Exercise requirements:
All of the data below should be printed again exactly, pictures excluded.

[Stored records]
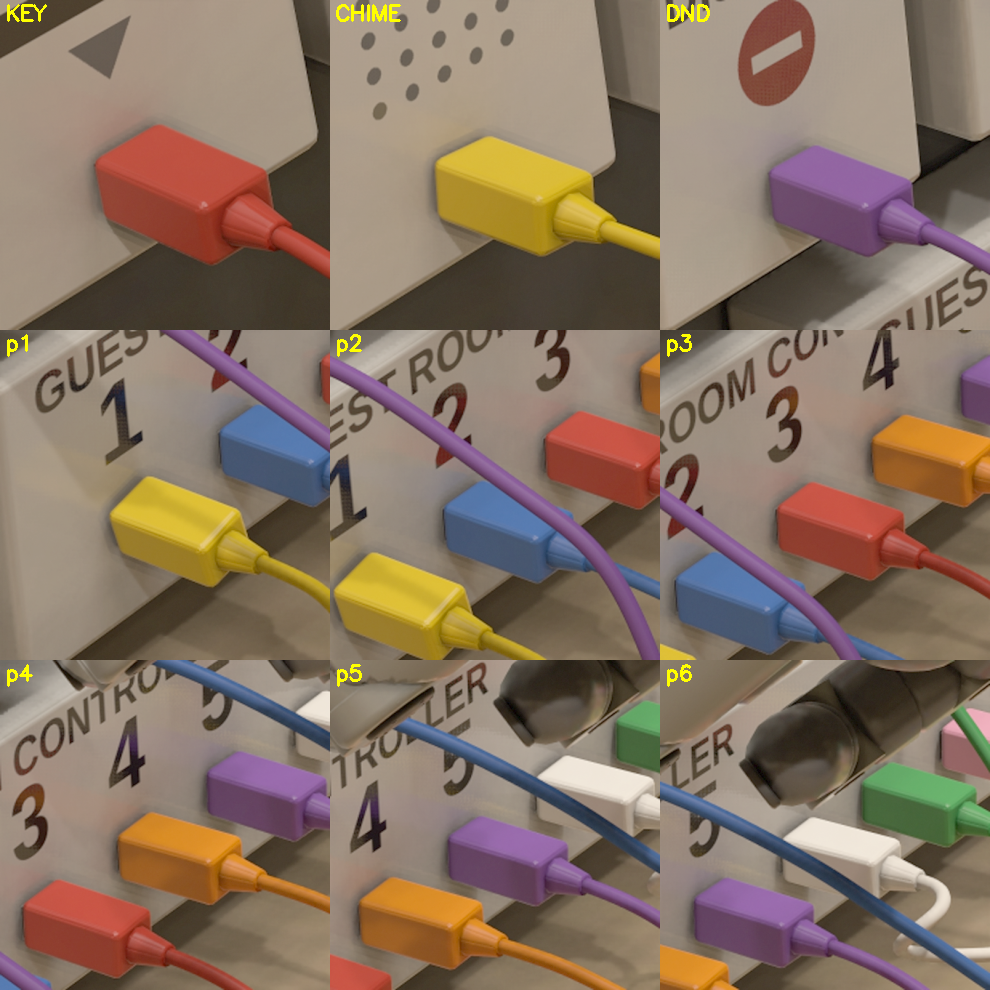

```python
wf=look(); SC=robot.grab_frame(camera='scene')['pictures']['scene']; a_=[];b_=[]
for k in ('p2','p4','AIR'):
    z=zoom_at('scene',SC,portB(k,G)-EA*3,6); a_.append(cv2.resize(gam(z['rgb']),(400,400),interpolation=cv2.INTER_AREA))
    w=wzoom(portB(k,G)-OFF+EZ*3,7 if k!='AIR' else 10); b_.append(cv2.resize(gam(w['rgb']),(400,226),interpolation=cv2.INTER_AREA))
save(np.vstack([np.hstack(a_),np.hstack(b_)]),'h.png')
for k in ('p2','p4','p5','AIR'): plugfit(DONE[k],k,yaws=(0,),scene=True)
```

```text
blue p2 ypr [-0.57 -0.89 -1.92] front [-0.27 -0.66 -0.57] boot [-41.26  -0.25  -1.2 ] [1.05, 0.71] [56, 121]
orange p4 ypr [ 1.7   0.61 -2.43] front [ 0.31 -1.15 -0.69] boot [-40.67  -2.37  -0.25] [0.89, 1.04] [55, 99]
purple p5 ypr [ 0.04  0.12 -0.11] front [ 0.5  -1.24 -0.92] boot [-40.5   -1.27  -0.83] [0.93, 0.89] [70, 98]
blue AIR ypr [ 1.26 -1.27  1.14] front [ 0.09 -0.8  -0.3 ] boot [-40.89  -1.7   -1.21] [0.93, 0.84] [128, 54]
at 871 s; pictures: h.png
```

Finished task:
```python
wf=look(); SC=robot.grab_frame(camera='scene')['pictures']['scene']; a_=[];b_=[]
for k in ('p2','p4','AIR'):
    z=zoom_at('scene',SC,portB(k,G)-EA*3,6); a_.append(cv2.resize(gam(z['rgb']),(400,400),interpolation=cv2.INTER_AREA))
    w=wzoom(portB(k,G)-OFF+EZ*3,7 if k!='AIR' else 10); b_.append(cv2.resize(gam(w['rgb']),(400,226),interpolation=cv2.INTER_AREA))
save(np.vstack([np.hstack(a_),np.hstack(b_)]),'h.png')
for k in ('p2','p4','p5','AIR'): plugfit(DONE[k],k,yaws=(0,),scene=True)
```

```text
blue p2 ypr [-0.57 -0.89 -1.92] front [-0.27 -0.66 -0.57] boot [-41.26  -0.25  -1.2 ] [1.05, 0.71] [56, 121]
orange p4 ypr [ 1.7   0.61 -2.43] front [ 0.31 -1.15 -0.69] boot [-40.67  -2.37  -0.25] [0.89, 1.04] [55, 99]
purple p5 ypr [ 0.04  0.12 -0.11] front [ 0.5  -1.24 -0.92] boot [-40.5   -1.27  -0.83] [0.93, 0.89] [70, 98]
blue AIR ypr [ 1.26 -1.27  1.14] front [ 0.09 -0.8  -0.3 ] boot [-40.89  -1.7   -1.21] [0.93, 0.84] [128, 54]
at 871 s; pictures: h.png
```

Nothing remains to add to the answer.